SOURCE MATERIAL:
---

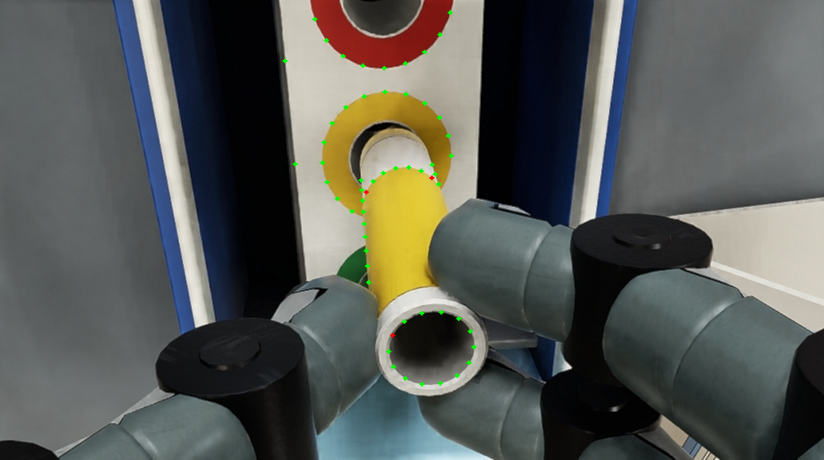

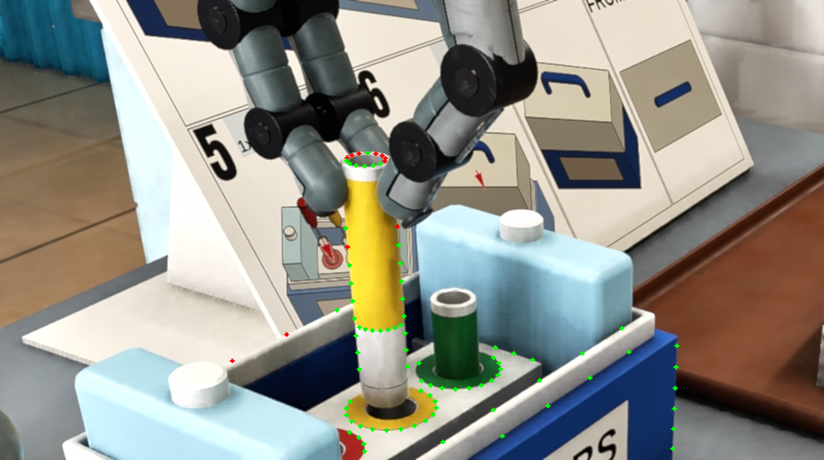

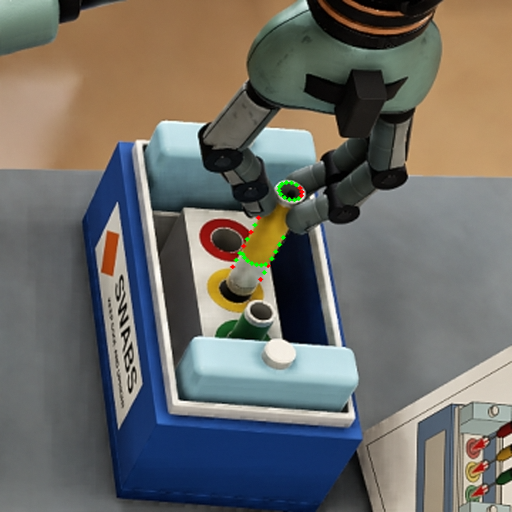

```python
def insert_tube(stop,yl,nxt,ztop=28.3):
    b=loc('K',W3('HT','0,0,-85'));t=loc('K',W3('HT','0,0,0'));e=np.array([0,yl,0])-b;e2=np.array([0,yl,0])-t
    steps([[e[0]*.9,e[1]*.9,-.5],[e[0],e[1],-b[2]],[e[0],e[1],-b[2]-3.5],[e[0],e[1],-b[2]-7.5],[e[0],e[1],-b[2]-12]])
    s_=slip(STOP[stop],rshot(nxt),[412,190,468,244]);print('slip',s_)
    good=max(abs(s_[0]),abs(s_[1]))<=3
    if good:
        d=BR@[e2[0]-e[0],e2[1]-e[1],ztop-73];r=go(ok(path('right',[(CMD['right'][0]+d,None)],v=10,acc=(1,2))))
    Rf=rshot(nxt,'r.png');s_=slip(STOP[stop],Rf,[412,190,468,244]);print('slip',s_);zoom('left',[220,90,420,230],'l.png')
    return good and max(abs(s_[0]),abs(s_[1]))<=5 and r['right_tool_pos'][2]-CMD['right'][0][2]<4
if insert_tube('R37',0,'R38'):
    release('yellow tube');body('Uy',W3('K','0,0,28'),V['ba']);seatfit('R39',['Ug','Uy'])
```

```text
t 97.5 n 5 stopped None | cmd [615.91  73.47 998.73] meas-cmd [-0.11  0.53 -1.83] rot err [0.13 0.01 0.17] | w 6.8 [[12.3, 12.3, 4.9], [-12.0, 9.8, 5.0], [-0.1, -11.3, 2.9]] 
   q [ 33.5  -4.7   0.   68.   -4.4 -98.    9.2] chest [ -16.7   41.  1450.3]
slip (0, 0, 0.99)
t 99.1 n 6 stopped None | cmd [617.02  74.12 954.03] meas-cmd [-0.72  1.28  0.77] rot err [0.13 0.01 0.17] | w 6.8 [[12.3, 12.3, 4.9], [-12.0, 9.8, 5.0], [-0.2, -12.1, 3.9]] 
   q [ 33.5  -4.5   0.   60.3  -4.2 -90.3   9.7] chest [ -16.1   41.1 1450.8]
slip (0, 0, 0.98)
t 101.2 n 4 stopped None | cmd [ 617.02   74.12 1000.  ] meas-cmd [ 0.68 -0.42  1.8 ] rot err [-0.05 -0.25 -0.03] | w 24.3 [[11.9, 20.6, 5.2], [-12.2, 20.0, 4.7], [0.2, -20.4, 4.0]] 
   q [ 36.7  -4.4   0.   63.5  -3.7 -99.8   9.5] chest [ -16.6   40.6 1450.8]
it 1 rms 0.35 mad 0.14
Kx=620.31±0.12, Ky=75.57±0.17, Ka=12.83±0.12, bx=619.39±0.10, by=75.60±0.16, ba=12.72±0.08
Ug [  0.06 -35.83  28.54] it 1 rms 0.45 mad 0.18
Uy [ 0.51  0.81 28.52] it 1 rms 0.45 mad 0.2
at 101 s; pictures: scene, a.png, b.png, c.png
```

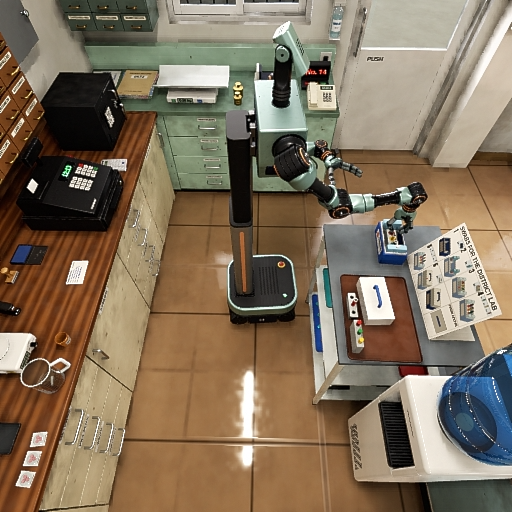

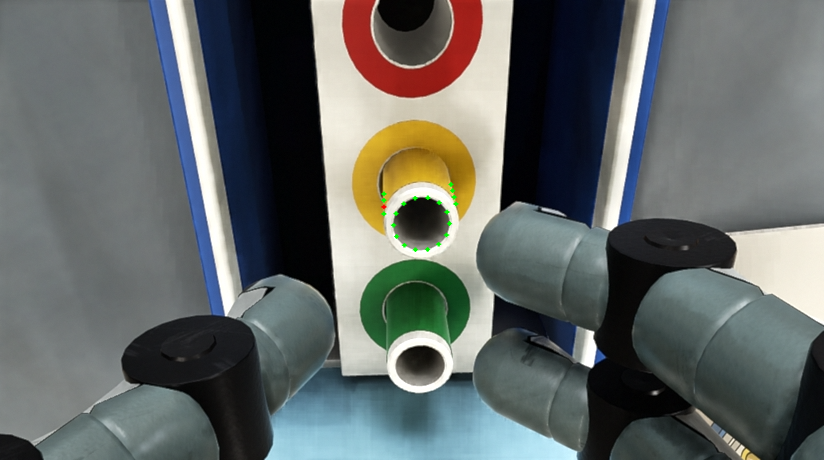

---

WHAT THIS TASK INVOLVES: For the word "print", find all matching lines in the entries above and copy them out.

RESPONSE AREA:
    s_=slip(STOP[stop],rshot(nxt),[412,190,468,244]);print('slip',s_)
    Rf=rshot(nxt,'r.png');s_=slip(STOP[stop],Rf,[412,190,468,244]);print('slip',s_);zoom('left',[220,90,420,230],'l.png')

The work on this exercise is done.